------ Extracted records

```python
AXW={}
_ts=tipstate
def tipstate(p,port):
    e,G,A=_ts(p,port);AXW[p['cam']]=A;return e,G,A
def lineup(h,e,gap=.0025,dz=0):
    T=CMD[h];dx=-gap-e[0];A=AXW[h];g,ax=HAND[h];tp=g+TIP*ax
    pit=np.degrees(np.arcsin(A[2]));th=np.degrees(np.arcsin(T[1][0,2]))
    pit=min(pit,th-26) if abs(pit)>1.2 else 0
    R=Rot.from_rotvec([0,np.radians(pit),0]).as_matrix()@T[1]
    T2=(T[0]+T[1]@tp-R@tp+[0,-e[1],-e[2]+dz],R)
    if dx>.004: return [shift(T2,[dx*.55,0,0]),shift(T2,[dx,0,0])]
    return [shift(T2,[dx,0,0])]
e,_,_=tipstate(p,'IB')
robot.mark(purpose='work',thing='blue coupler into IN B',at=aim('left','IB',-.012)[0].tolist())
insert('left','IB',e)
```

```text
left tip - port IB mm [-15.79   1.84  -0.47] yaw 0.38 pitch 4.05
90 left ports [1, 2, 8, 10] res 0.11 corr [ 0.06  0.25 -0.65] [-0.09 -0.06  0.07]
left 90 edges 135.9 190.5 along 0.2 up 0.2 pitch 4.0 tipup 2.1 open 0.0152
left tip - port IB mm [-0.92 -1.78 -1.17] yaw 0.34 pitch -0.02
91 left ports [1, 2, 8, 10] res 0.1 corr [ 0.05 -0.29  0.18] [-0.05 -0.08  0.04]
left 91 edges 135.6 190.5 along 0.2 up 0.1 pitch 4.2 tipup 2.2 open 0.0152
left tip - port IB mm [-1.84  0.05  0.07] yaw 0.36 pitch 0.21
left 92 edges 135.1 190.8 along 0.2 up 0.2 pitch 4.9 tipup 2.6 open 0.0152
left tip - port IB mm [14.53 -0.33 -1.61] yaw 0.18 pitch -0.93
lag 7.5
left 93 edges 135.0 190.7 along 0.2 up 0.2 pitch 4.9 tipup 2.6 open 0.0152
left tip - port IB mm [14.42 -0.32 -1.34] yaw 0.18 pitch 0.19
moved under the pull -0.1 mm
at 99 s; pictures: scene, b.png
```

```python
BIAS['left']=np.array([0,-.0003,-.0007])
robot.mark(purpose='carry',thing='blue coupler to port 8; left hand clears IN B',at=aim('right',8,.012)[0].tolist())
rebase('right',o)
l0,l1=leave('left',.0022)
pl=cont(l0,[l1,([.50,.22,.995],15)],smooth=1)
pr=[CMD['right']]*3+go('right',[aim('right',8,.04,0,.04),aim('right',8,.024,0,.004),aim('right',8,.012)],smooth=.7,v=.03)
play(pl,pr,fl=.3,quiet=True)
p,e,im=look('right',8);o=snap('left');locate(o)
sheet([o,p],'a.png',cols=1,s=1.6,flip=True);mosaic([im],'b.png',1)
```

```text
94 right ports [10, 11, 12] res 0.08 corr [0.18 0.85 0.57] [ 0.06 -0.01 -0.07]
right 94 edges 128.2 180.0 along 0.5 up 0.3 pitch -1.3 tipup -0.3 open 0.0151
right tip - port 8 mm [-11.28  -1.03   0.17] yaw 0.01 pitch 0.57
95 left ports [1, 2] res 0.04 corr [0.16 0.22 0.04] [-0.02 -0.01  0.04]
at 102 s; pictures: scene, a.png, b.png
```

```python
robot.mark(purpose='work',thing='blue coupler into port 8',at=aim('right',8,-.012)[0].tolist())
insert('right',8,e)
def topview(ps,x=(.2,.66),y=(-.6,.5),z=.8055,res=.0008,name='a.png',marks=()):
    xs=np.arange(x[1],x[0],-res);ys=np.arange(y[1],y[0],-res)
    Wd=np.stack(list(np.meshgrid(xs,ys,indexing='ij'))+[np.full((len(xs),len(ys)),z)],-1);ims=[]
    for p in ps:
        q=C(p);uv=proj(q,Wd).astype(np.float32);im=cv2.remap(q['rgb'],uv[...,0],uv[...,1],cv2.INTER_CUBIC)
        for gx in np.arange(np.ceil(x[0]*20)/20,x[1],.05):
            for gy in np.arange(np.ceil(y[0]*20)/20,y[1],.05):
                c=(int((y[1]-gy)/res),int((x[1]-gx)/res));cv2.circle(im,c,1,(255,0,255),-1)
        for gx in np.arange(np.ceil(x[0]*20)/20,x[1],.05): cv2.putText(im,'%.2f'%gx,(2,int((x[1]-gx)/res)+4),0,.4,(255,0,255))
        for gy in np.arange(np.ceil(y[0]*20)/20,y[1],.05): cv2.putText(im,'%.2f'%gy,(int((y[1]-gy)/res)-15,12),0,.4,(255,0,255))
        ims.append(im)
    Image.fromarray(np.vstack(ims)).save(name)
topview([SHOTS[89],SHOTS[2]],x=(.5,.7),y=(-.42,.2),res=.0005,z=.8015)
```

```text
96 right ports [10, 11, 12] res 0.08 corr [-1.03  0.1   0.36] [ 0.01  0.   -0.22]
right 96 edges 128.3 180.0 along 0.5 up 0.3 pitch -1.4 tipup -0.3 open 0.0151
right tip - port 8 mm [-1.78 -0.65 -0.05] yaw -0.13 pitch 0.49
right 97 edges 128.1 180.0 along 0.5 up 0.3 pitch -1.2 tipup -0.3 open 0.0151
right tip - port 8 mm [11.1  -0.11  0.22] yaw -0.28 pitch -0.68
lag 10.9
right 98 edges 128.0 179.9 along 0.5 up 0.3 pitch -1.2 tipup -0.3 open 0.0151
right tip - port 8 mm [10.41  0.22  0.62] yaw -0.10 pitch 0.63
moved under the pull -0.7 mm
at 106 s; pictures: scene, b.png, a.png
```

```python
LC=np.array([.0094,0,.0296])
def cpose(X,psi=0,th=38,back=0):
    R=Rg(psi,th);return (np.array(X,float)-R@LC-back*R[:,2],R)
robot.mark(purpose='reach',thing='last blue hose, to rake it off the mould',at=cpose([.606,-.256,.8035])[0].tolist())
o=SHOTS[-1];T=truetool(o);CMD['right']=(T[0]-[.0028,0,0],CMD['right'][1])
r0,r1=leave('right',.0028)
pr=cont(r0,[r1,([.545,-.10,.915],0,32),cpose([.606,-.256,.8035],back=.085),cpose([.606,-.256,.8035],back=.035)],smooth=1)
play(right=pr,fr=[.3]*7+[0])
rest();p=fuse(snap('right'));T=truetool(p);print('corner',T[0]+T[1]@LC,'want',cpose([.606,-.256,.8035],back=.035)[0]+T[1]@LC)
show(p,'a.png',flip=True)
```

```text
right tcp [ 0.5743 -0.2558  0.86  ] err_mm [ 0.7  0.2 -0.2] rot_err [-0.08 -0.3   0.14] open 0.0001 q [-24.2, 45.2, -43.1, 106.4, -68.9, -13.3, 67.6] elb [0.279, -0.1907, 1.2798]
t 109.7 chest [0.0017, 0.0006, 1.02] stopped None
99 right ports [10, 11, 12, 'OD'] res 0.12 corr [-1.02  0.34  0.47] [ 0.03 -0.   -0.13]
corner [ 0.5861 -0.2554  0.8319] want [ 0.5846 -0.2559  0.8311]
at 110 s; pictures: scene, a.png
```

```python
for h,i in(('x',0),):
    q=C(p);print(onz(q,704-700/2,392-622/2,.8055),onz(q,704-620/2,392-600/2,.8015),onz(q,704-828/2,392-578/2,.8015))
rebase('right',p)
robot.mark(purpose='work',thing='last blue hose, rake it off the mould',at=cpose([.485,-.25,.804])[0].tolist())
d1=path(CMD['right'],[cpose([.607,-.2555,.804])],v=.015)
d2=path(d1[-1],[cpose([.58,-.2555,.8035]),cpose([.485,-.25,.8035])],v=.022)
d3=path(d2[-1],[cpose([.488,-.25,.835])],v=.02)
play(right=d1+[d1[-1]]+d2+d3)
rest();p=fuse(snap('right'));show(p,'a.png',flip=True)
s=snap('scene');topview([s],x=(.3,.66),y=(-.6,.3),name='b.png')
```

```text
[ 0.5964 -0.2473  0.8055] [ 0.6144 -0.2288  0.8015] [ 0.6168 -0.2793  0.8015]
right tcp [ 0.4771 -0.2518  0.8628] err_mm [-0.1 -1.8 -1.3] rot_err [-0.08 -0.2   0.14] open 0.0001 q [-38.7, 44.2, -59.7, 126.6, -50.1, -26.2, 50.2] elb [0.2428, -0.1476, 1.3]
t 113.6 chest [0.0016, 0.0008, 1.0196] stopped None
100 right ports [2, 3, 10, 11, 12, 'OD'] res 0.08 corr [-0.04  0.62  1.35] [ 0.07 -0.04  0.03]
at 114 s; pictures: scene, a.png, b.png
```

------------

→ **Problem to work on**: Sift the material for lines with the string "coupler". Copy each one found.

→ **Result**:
robot.mark(purpose='work',thing='blue coupler into IN B',at=aim('left','IB',-.012)[0].tolist())
robot.mark(purpose='carry',thing='blue coupler to port 8; left hand clears IN B',at=aim('right',8,.012)[0].tolist())
robot.mark(purpose='work',thing='blue coupler into port 8',at=aim('right',8,-.012)[0].tolist())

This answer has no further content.